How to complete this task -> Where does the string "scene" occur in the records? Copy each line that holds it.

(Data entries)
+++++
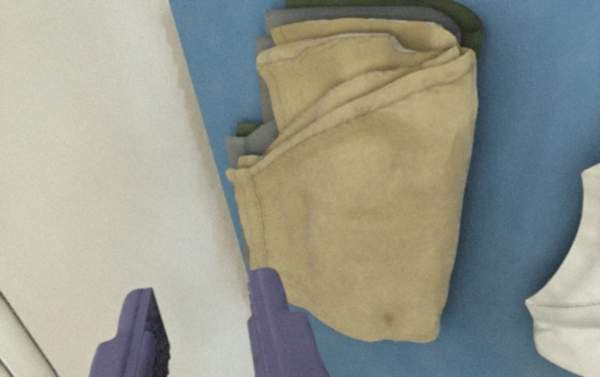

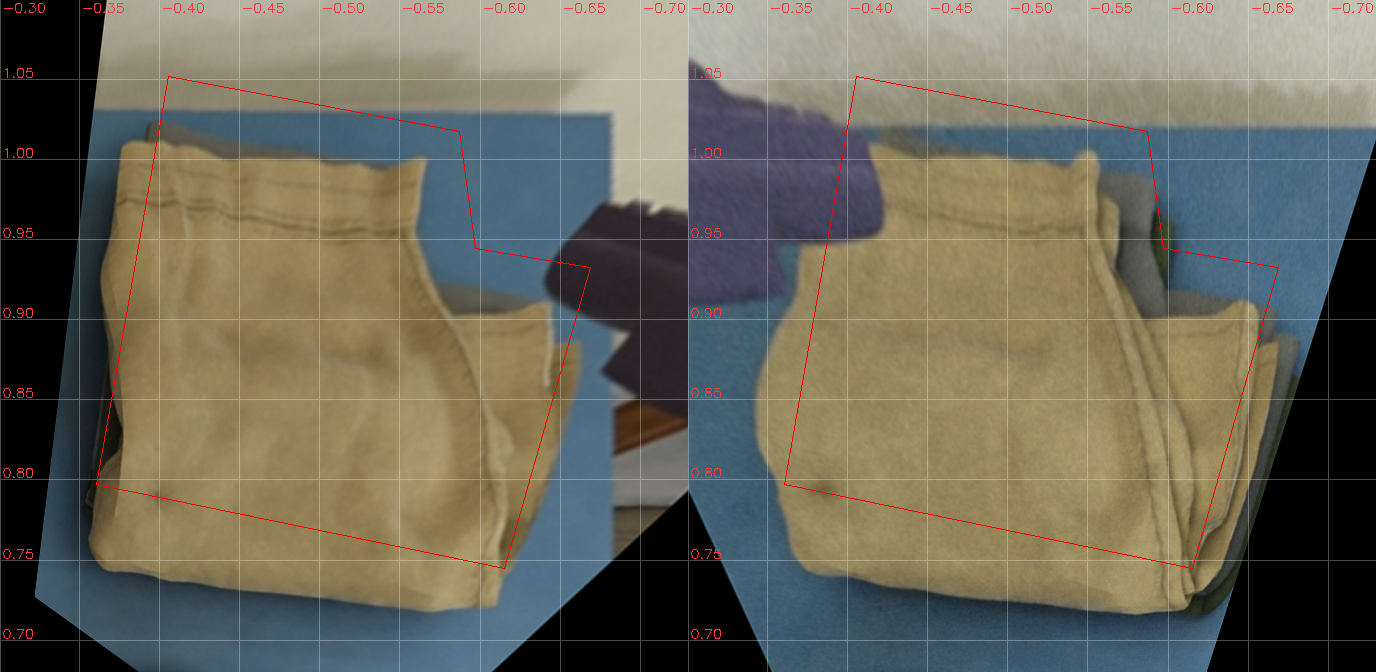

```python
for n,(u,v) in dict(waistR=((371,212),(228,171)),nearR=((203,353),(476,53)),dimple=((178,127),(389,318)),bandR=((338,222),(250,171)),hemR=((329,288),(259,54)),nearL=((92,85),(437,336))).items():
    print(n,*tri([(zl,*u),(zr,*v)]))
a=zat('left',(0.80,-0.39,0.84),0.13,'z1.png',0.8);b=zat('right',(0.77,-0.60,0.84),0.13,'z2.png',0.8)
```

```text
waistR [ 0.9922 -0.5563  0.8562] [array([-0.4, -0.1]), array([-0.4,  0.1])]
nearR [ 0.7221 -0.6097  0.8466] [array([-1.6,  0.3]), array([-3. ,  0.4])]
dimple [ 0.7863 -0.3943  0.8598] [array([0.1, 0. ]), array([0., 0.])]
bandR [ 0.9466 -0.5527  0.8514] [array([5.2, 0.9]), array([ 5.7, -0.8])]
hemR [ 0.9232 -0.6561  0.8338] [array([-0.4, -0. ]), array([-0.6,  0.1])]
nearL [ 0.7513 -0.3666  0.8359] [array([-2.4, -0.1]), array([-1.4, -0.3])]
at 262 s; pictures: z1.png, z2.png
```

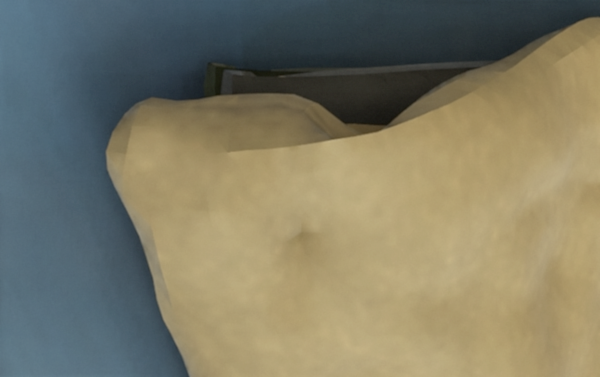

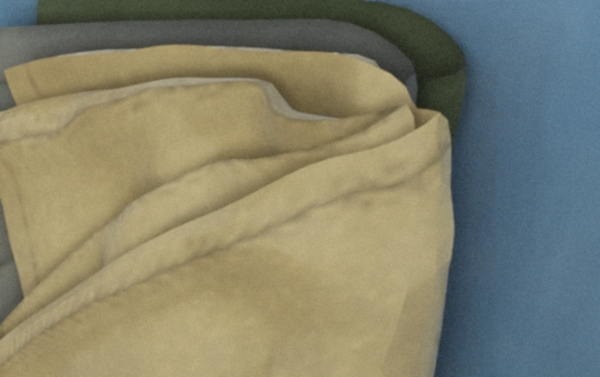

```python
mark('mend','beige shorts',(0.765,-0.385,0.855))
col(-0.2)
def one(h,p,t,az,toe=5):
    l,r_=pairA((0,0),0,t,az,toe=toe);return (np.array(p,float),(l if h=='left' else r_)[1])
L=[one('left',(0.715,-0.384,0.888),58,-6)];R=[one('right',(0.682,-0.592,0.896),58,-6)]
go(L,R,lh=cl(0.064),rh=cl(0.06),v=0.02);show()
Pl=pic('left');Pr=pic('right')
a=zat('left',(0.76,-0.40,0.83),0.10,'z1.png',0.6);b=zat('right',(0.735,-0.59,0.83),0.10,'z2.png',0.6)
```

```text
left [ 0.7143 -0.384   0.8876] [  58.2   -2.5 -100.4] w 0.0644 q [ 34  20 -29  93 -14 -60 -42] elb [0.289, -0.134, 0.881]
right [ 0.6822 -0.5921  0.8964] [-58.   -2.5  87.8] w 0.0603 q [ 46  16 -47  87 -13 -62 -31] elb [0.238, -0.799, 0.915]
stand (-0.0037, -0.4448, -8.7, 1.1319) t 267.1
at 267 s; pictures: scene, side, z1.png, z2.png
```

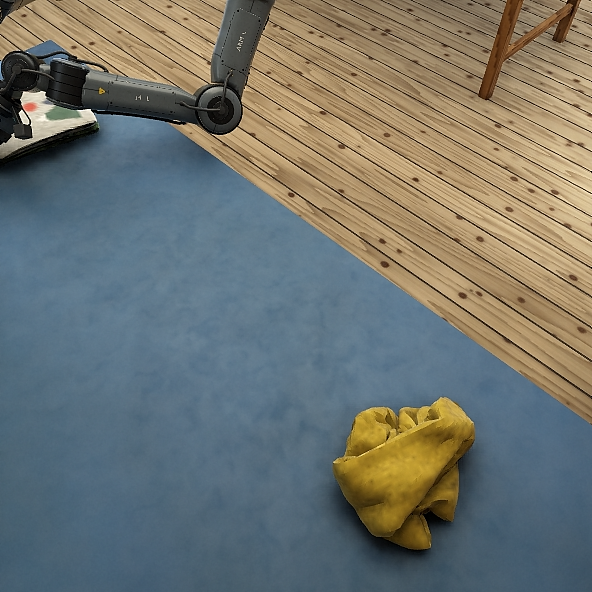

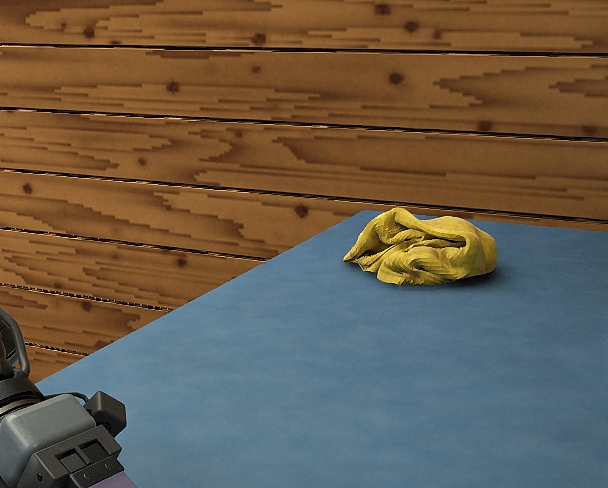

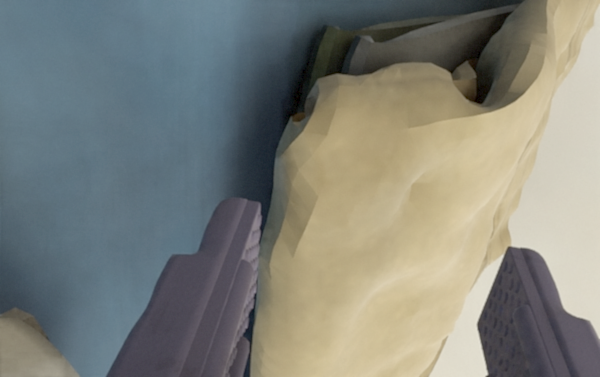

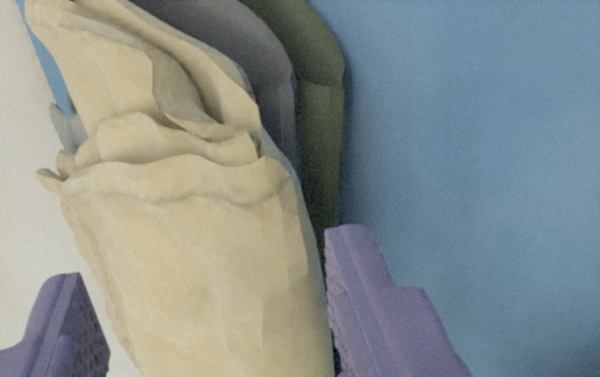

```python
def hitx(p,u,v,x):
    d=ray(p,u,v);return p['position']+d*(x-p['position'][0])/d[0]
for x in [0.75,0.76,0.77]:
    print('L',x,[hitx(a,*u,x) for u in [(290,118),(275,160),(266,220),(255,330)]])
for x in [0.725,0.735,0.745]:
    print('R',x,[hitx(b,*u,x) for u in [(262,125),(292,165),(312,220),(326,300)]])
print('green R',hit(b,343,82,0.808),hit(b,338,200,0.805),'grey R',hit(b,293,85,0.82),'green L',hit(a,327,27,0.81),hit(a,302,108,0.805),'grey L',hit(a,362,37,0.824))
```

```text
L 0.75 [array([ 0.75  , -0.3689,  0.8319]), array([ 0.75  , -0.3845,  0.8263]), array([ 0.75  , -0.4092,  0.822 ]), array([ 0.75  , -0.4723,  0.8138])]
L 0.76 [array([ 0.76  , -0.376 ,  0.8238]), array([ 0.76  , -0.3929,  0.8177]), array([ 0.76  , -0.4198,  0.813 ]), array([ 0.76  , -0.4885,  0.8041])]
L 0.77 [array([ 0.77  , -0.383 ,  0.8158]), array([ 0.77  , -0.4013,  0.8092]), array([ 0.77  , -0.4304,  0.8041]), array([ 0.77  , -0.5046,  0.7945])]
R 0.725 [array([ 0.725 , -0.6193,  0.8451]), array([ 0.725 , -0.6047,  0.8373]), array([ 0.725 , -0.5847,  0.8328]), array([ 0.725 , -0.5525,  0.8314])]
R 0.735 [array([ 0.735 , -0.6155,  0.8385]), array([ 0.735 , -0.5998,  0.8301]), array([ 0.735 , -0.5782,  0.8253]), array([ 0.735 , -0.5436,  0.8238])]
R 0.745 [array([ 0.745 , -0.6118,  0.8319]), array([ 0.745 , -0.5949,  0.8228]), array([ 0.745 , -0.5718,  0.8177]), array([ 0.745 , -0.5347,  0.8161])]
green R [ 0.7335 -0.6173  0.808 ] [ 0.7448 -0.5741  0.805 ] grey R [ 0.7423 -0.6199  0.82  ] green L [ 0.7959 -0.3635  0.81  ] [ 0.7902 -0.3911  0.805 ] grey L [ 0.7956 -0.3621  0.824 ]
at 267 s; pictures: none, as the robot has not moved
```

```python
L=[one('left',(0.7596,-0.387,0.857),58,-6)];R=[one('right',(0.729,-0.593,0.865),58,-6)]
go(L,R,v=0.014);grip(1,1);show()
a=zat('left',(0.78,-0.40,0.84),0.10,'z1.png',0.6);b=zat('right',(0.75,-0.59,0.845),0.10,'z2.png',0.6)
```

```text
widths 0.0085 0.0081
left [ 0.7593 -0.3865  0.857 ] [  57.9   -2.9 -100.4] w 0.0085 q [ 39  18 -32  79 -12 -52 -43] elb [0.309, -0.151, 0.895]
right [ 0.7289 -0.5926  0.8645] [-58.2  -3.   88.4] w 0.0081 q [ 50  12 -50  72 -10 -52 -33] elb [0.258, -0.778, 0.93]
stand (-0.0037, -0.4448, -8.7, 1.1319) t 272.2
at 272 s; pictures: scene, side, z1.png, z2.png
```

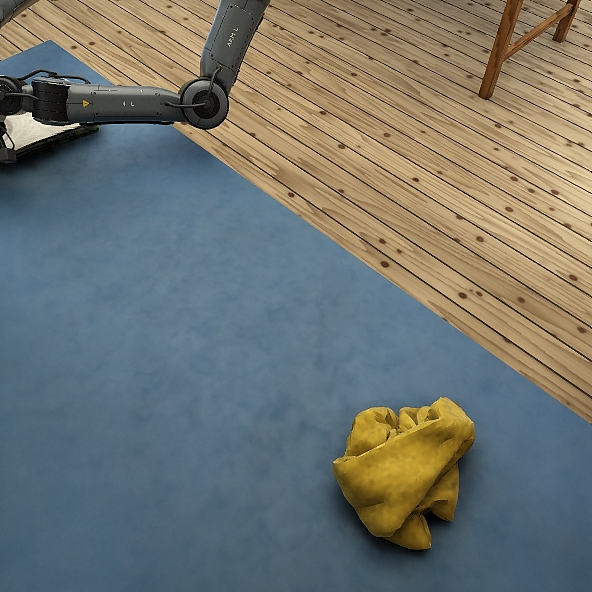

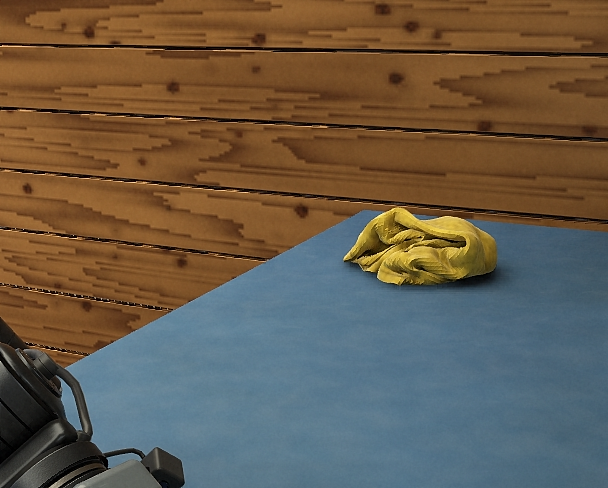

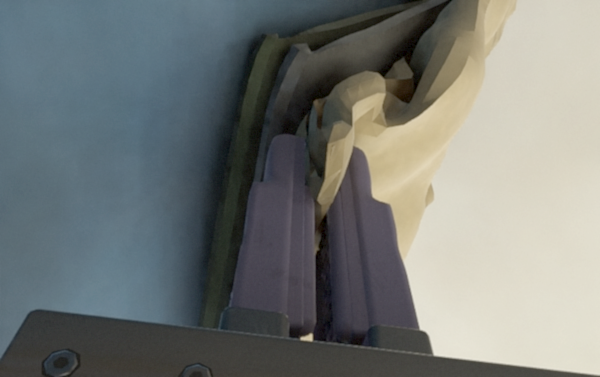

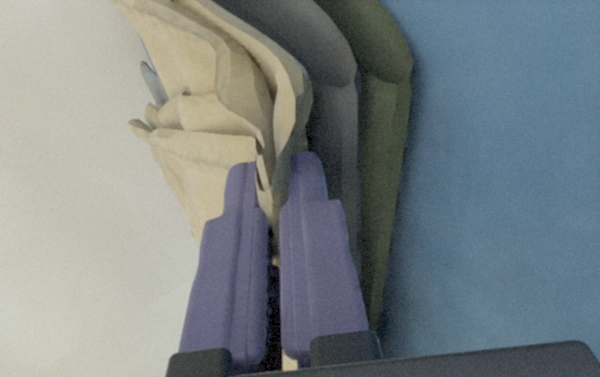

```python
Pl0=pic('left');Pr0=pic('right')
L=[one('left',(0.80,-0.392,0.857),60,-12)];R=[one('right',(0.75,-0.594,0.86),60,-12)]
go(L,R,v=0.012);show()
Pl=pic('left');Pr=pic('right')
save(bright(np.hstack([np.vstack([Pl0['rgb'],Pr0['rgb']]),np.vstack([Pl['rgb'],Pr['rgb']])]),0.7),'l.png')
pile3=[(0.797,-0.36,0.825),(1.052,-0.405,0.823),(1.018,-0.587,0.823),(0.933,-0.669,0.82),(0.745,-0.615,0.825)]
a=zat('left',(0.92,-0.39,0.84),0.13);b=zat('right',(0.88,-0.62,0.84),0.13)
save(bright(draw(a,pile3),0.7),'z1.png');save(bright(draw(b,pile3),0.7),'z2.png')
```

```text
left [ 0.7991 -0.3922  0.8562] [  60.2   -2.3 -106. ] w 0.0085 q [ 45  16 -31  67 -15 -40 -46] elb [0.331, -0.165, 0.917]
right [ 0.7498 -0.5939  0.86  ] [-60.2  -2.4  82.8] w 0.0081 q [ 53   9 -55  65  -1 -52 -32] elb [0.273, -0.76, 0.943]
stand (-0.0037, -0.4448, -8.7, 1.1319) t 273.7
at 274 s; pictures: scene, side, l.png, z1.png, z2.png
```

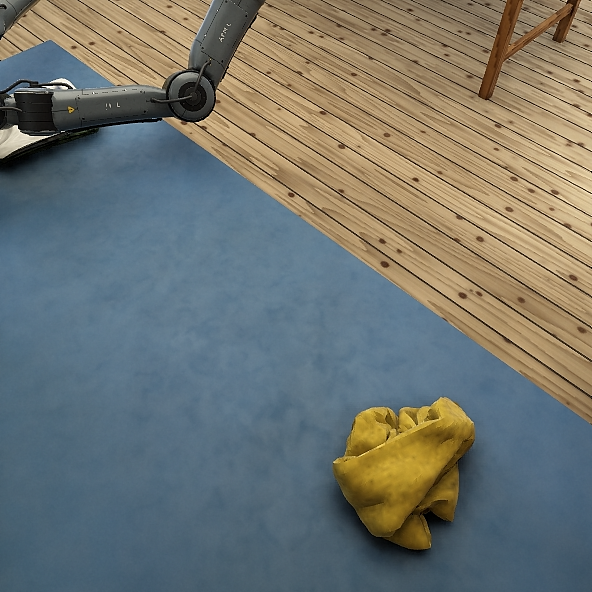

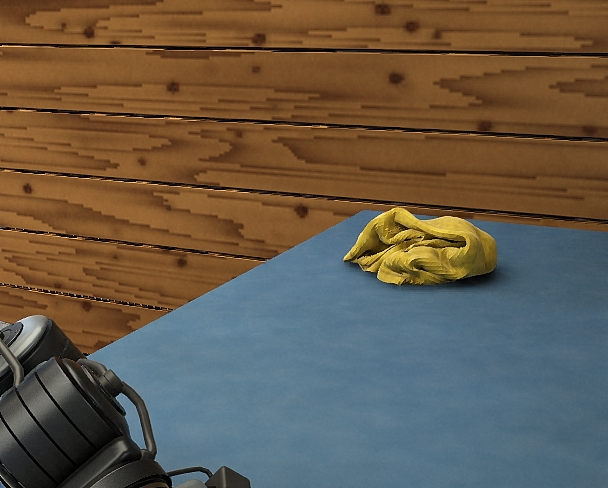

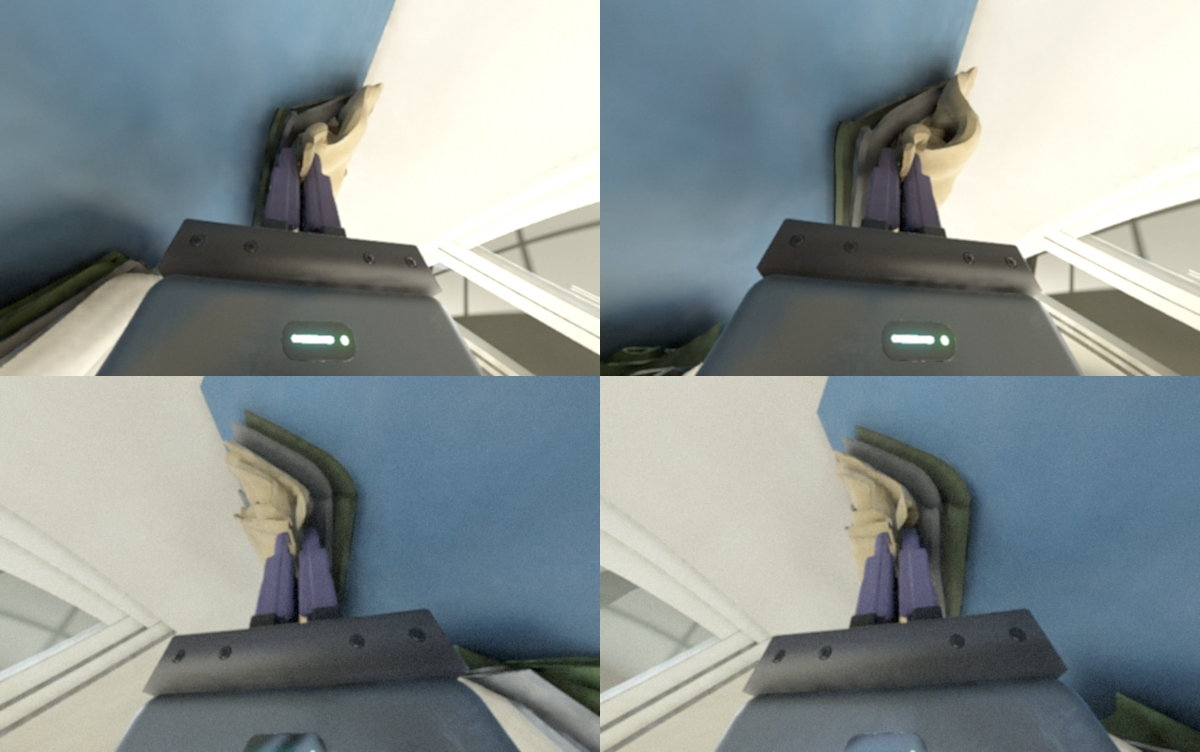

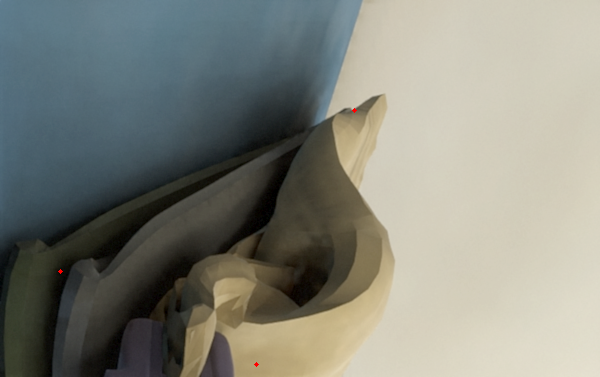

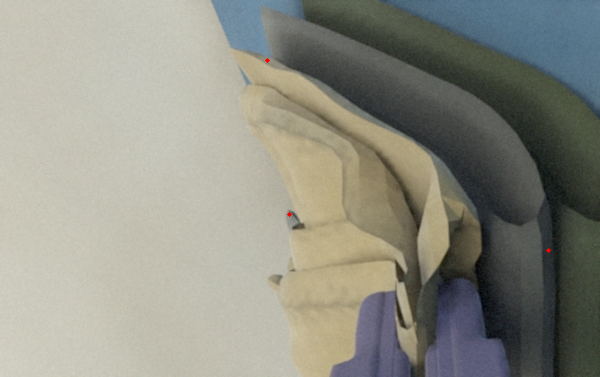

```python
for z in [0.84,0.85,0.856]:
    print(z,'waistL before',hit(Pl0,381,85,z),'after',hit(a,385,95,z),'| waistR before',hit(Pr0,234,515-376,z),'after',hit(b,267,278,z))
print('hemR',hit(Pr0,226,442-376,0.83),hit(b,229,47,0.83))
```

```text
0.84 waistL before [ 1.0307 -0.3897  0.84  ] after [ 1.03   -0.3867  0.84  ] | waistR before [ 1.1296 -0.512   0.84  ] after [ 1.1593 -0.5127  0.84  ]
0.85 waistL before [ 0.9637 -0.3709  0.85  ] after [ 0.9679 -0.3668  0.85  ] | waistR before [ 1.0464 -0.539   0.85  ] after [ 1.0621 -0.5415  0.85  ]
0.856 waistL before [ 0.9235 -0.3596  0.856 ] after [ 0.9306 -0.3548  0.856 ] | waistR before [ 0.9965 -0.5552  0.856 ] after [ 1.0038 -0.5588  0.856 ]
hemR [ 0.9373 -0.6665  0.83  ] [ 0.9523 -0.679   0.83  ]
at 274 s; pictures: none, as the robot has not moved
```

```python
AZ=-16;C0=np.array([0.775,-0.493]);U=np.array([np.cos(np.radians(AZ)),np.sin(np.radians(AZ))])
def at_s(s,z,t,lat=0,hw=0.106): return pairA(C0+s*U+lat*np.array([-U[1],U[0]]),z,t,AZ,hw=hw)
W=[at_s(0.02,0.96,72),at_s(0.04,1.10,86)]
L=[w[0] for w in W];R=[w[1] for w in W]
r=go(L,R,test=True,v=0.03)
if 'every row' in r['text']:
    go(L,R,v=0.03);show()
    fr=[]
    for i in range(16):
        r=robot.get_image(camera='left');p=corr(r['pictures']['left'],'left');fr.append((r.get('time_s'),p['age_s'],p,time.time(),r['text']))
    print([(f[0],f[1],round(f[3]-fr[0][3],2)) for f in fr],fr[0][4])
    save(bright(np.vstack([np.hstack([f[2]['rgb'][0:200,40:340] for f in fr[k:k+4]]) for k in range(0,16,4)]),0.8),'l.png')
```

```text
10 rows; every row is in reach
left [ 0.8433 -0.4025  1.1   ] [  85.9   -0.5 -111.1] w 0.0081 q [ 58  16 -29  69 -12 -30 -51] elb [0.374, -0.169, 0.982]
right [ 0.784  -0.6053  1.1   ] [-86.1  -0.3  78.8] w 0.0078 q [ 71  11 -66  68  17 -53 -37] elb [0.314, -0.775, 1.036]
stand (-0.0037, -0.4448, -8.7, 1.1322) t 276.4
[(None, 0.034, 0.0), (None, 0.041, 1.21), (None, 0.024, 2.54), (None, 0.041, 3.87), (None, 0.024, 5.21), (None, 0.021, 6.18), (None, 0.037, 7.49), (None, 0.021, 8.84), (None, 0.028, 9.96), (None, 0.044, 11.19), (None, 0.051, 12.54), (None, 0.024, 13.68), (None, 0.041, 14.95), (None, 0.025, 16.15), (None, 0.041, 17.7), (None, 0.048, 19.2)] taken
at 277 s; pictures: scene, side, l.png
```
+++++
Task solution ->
at 267 s; pictures: scene, side, z1.png, z2.png
at 272 s; pictures: scene, side, z1.png, z2.png
at 274 s; pictures: scene, side, l.png, z1.png, z2.png
at 277 s; pictures: scene, side, l.png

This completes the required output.